~デジタル田園都市国家構想の実例紹介 第1回~
南海トラフ巨大地震に備える! 年間300万人の観光客が訪れる
和歌山県白浜町が目指す観光防災マップとは
和歌山県南部に位置する白浜町は温泉と石英砂の海岸で知られ、面積約200㎢、人口2万人ほどの町に年間300万人の観光客が訪れるリゾートタウンです。他県にある白浜と区別するため、紀伊半島や旧紀伊国の南を意味する「南紀」を冠して「南紀白浜」と呼ばれることもあります。
海岸線に面しており、南海トラフ巨大地震の津波被害想定エリアに入る白浜町が取り組む観光防災マップについて、白浜町役場 総務課企画政策係 鎌谷 隆志さんにお話しを伺いました。
【自分が観光地を訪れた時に、わざわざ防災マップを確認するだろうか?】
―自治体が作る防災マップで、対象が観光客というのは珍しい事例だと思いますが、観光防災マップを制作するに至った経緯を教えてください。
白浜町は年間300万人が訪れる観光の町で、海岸線に面しています。近年、南海トラフ巨大地震発生が想定される中、白浜町は津波浸水被害の想定エリアに入ります。町としては住民の安全は当然ですが、有事の際に観光客の安全についての課題が常にあります。
防災マップを用意するとなった時に、自分が他の観光地へ行った場合、果たして防災マップを見るだろうか? と考えました。私自身も含めてほとんどの方がまず遊ぶ場所や食べる場所を調べると思います。
―言われてみると、確かに旅行先でいちいち防災マップを確認しません。
よほど意識をしていないと防災マップを見ることはありませんし、災害が起こった場合などは気持ちに余裕がありませんので、土地勘が無い場所で紙やPDFの地図を見ても、自分がいる場所は危険なのか、どの方向に逃げればいいのか、一時避難場所はどこなのかわからないと思います。
観光防災マップの詳細な仕様については構築段階ですが、観光地の情報と、津波の浸水ハザードの浸水具合を重ねられるようにしてほしいという希望を出して発注しています。例えばレイヤーで通常は観光マップが表示されますが、[防災]の表示を押すと防災マップになり、「現在地は浸水想定エリアかどうか」「どちらの方角に浸水想定エリアではない場所があるか」がわかる地図が表示される仕組みを予定しています。
浸水エリアや避難場所などが可視化されることにより土地勘がなくてもスムーズに初期避難できるようなマップを作りたい、ということが発端でした。
また、アプリをダウンロードして使う仕様にはしません。
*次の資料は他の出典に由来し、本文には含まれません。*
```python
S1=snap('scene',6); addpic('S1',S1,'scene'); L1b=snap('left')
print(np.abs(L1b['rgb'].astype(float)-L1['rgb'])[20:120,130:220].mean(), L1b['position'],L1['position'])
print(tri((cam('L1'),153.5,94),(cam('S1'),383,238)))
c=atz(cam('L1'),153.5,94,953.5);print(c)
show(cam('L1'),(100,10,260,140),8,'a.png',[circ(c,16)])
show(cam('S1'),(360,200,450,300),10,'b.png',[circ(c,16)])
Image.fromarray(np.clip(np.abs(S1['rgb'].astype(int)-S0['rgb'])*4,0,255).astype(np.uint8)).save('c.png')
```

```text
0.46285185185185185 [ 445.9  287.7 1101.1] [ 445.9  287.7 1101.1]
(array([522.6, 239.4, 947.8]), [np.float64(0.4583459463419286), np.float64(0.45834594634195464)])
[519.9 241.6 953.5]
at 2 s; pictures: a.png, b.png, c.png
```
旅行先のマップアプリをいちいちダウンロードするのは面倒ですし、災害時にダウンロードしなければ使えないとなると、そのひと手間をかけることで避難が遅れてしまいます。WebサイトもしくはWebアプリになるように発注しています。
― それではデジタル田園都市国家構想の申請はまさにうってつけだったのですね。
デジタル田園都市国家構想の骨格が示された時から3Dマップなどを観光や防災に活かせないかとの漠然とした構想はありましたが、具体化されていない段階でデジタル田園都市国家構想推進交付金の案内が来たといった状況でした。町として交付金を申請するとの判断となり、その時点から具体的な構成を行いましたので、かなりタイトなスケジュール感でした。